Sofia Sartor, rencontrée bien plus tard dans Revelations à Constantinople, offre un contraste net. Leur relation se construit alors qu’Ezio a déjà accepté sa condition d’assassin vieillissant. Sofia représente la possibilité d’une vie après la vengeance, là où Cristina incarnait tout ce que la vengeance avait détruit.
La pendaison des Auditore à Florence et le déclenchement de la vendetta
Le drame fondateur de toute la trilogie se joue sur la Piazza della Signoria. Giovanni Auditore, père d’Ezio et assassin secret au service de Lorenzo de Médicis, est arrêté avec ses fils Federico et Petruccio. Accusés de trahison par le gonfalonier Uberto Alberti (lui-même complice des Templiers), ils sont pendus publiquement.
Ezio assiste à l’exécution sans pouvoir intervenir. Ce moment transforme un adolescent florentin en fugitif, puis en assassin. La séquence fonctionne comme un point de non-retour narratif : tout ce qui précède appartient à une vie révolue, tout ce qui suit est dicté par la traque des responsables.
- Uberto Alberti, le gonfalonier corrompu qui a condamné les Auditore, est la première cible d’Ezio, assassiné à Florence même
- La conspiration des Pazzi contre Lorenzo de Médicis constitue le second acte de vengeance, liant Ezio aux luttes de pouvoir entre familles florentines
- Rodrigo Borgia (futur pape Alexandre VI) est identifié comme le commanditaire ultime, ce qui étend la vendetta de Florence à Venise puis à Rome
Une vengeance qui change de nature avec le temps
Au fil d’Assassin’s Creed II, la motivation d’Ezio évolue. La rage initiale contre Uberto Alberti cède la place à une compréhension plus large du conflit entre Assassins et Templiers. La vengeance personnelle devient une mission idéologique à mesure qu’Ezio remonte la chaîne de commandement jusqu’à Borgia.
Cette transition est visible dans le traitement des cibles. Les premiers assassinats sont impulsifs, accompagnés de confrontations verbales chargées d’émotion. Les derniers sont méthodiques, presque cliniques. Le jeu traduit cette évolution par le ton des cinématiques et par le comportement d’Ezio face à ses victimes mourantes.

Ezio Auditore dans Revelations : la fin de la vendetta et le legs narratif
Revelations se déroule principalement à Constantinople, loin de l’Italie qui a vu naître la vendetta. Ezio a dépassé la cinquantaine. Il ne poursuit plus de vengeance personnelle mais cherche à comprendre l’héritage d’Altaïr, le protagoniste du premier Assassin’s Creed.
Le passage du vengeur au mentor s’opère sur toute la durée du jeu.

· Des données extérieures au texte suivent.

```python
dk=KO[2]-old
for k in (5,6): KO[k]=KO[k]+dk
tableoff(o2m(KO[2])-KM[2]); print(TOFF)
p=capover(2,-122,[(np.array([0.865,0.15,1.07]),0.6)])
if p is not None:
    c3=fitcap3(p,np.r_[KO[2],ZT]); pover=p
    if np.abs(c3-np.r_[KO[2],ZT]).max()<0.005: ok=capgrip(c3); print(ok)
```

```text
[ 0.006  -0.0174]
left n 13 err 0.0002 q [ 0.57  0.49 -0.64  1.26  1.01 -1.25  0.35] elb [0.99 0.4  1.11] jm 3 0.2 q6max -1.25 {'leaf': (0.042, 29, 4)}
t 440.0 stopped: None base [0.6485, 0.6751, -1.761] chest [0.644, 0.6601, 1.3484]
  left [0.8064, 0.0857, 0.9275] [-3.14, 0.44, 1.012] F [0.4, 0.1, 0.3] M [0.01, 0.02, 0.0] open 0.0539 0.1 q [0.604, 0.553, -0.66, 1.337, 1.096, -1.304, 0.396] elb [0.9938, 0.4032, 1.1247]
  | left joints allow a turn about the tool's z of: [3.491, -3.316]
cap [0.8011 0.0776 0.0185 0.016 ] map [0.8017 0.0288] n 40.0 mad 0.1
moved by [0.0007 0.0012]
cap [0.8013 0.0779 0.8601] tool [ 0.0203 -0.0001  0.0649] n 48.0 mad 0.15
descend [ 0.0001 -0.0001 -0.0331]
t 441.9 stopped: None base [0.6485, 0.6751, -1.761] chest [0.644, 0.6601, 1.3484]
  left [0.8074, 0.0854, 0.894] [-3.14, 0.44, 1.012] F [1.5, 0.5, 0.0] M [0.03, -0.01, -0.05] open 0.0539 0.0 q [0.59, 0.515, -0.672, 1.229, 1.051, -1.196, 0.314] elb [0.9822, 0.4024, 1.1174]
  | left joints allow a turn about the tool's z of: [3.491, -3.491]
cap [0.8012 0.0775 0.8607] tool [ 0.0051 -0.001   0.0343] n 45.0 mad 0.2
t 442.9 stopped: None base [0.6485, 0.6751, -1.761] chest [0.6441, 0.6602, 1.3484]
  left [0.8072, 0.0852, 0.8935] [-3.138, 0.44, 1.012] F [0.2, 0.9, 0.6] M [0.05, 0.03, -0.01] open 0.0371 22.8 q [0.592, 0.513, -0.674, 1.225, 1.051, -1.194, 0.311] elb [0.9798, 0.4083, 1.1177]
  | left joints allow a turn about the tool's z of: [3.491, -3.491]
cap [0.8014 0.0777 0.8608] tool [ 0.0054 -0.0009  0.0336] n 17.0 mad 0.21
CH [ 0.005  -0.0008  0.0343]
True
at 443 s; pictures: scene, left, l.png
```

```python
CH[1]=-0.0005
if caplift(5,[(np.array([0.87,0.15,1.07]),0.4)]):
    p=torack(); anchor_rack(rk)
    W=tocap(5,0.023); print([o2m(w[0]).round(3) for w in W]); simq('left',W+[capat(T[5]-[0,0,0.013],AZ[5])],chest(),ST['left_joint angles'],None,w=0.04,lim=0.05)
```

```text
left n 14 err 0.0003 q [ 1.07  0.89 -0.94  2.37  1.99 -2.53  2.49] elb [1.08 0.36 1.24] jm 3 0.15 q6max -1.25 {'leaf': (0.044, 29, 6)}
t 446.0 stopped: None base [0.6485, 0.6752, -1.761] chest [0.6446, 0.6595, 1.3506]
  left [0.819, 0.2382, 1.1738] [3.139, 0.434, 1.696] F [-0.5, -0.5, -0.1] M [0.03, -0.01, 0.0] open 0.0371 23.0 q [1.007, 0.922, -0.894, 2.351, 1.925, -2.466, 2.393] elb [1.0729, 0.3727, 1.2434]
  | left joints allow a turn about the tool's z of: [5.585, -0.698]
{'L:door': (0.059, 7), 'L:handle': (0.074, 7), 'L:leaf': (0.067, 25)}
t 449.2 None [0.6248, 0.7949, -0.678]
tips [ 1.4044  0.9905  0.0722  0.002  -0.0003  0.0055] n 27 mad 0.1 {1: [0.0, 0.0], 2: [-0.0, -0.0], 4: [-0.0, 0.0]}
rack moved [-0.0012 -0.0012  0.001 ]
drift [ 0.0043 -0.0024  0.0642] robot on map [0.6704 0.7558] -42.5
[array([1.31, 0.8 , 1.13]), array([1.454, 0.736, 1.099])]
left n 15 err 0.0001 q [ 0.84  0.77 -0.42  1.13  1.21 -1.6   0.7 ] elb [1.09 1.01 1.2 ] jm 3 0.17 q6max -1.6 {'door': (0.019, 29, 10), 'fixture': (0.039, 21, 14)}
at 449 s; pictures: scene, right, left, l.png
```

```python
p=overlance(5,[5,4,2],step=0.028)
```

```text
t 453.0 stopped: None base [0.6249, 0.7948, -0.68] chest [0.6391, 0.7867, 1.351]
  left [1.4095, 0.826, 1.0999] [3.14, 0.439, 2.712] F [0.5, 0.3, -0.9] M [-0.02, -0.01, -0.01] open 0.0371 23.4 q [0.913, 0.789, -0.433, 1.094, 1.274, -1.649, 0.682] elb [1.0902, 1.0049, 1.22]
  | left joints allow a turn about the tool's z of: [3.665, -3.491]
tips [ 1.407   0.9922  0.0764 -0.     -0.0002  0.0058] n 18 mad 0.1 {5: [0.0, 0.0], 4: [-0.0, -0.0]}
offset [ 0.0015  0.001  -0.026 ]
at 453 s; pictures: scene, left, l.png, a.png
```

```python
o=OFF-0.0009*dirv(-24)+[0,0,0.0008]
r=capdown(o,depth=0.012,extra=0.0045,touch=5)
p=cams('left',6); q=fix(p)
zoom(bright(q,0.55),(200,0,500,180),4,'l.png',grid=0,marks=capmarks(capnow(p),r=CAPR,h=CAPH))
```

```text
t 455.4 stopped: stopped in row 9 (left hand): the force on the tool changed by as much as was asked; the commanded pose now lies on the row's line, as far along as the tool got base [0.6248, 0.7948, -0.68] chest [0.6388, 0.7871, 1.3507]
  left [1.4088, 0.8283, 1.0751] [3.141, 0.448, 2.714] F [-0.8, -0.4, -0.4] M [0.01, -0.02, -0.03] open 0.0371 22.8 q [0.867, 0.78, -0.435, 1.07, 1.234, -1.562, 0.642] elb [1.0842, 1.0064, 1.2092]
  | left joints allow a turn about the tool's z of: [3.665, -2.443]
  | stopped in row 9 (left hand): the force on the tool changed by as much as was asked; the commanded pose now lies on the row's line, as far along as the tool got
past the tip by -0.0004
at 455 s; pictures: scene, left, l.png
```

Ezio forme de jeunes recrues, gère les affaires de la Confrérie locale et renonce progressivement à l’action directe. Sa relation avec Sofia Sartor, libraire vénitienne installée à Constantinople, incarne cette transition vers une vie moins violente.
Le court-métrage Embers, sorti après Revelations, montre Ezio retiré dans la campagne toscane avec Sofia et leurs enfants. Il meurt paisiblement sur un banc à Florence, la ville où tout avait commencé. La boucle narrative se ferme sur le lieu même de la tragédie initiale.
Le fait que le scénario ait été conçu à l’origine comme un seul arc explique la cohérence émotionnelle de l’ensemble. Les amours perdues, les exécutions publiques et la lente transformation d’un jeune homme en mentor fatigué suivent une courbe narrative pensée dès le départ, même si elle a été redistribuée sur trois jeux et un court-métrage.